By 2017, Blackstone successfully IPO’d Invitation Homes, a kind of exit without exiting strategy since they still control the company and own a lot of its equity…
None of this would have been possible under a POS scenario, vaporizing a ton of Blackstone’s upside and most of its subsequent and abundant fees.
Another big downside of POS is that the original owner in default has the right to cure the default (if s/he can source new funding) right up to about an hour before completion so if you buys a building under a power of sale notice, you are never sure you are going to end up with it until you do.

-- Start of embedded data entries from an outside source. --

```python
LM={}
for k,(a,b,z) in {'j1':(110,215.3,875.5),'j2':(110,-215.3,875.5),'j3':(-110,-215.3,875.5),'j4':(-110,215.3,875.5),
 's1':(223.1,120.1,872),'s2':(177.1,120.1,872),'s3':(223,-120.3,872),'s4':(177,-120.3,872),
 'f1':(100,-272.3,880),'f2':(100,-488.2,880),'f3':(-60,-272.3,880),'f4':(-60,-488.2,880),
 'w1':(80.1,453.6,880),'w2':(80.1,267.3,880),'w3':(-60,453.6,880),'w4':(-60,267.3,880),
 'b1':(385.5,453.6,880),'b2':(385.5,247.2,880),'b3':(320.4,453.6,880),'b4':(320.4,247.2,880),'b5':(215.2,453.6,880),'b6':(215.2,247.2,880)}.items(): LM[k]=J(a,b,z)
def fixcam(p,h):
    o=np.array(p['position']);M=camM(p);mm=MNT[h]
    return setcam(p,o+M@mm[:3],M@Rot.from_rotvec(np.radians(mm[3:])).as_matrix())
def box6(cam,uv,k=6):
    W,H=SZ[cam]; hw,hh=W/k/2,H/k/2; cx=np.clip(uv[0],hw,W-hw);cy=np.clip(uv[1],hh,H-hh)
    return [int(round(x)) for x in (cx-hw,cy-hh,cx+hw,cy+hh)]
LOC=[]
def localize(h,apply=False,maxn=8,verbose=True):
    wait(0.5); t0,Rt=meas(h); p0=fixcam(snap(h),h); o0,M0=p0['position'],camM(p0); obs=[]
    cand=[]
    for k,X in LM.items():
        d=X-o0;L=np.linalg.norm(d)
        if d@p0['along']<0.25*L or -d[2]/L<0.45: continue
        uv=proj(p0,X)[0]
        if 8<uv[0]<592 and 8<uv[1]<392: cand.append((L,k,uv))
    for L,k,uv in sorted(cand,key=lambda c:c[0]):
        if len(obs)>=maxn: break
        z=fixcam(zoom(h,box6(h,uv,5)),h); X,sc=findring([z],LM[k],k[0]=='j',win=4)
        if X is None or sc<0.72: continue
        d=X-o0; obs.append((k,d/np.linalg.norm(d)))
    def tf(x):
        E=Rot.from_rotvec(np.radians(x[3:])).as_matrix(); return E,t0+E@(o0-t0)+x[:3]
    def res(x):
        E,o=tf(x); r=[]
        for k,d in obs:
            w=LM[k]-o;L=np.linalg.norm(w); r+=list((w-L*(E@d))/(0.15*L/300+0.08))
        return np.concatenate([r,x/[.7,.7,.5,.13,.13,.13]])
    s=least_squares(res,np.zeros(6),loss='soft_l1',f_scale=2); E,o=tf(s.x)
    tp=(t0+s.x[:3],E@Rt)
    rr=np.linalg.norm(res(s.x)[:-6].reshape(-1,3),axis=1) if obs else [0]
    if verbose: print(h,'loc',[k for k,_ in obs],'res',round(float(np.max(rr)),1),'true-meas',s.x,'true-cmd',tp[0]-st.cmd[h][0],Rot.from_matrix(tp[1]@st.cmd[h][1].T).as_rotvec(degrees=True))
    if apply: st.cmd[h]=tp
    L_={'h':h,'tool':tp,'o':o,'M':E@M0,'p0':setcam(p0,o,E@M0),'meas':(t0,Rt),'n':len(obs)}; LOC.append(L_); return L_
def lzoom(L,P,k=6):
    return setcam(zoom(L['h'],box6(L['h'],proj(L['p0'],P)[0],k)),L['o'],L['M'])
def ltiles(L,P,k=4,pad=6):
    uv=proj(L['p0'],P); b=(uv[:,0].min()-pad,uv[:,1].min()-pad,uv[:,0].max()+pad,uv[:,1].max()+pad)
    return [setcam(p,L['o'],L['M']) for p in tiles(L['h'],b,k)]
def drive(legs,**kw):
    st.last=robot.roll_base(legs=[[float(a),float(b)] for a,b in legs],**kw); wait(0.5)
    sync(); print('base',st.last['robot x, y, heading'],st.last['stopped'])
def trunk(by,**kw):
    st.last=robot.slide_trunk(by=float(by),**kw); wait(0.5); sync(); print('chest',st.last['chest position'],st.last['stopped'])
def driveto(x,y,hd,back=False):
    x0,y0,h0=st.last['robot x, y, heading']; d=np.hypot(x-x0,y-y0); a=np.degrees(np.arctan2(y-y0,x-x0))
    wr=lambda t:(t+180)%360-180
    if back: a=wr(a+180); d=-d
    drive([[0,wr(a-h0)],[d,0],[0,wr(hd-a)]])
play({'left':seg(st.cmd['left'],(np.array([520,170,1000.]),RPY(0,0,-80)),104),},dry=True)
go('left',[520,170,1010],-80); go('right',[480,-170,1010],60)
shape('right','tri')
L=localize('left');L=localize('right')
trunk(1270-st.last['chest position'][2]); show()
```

But there’s a flip side… taking advantage of Power of Sale situations
The flip side is, if you are a buyer, you can take advantage big time of sellers. Lenders aren’t generally knowledgeable about anything other than mortgage lending. They know practically nothing about real estate, its management, animation strategies, renovations, proper leasing, etc.
I can prove it to you. My wife and I recently bought a 3-story building on a main street in a booming small town in Ontario under POS for $280,500. It’s about 12,000 sq ft of built space above grade, meaning it cost about $23.38 per sq ft. You can’t build a doghouse or outhouse for that (about $40). Mind you it needs a lot of TLC.
And the lender almost certainly took a (financial) bath. They had to eat all kinds of legal fees, remit tens of thousands of dollars of unpaid property taxes to the town, pay old utility bills, write-off unpaid interest and compensate their realtor as well.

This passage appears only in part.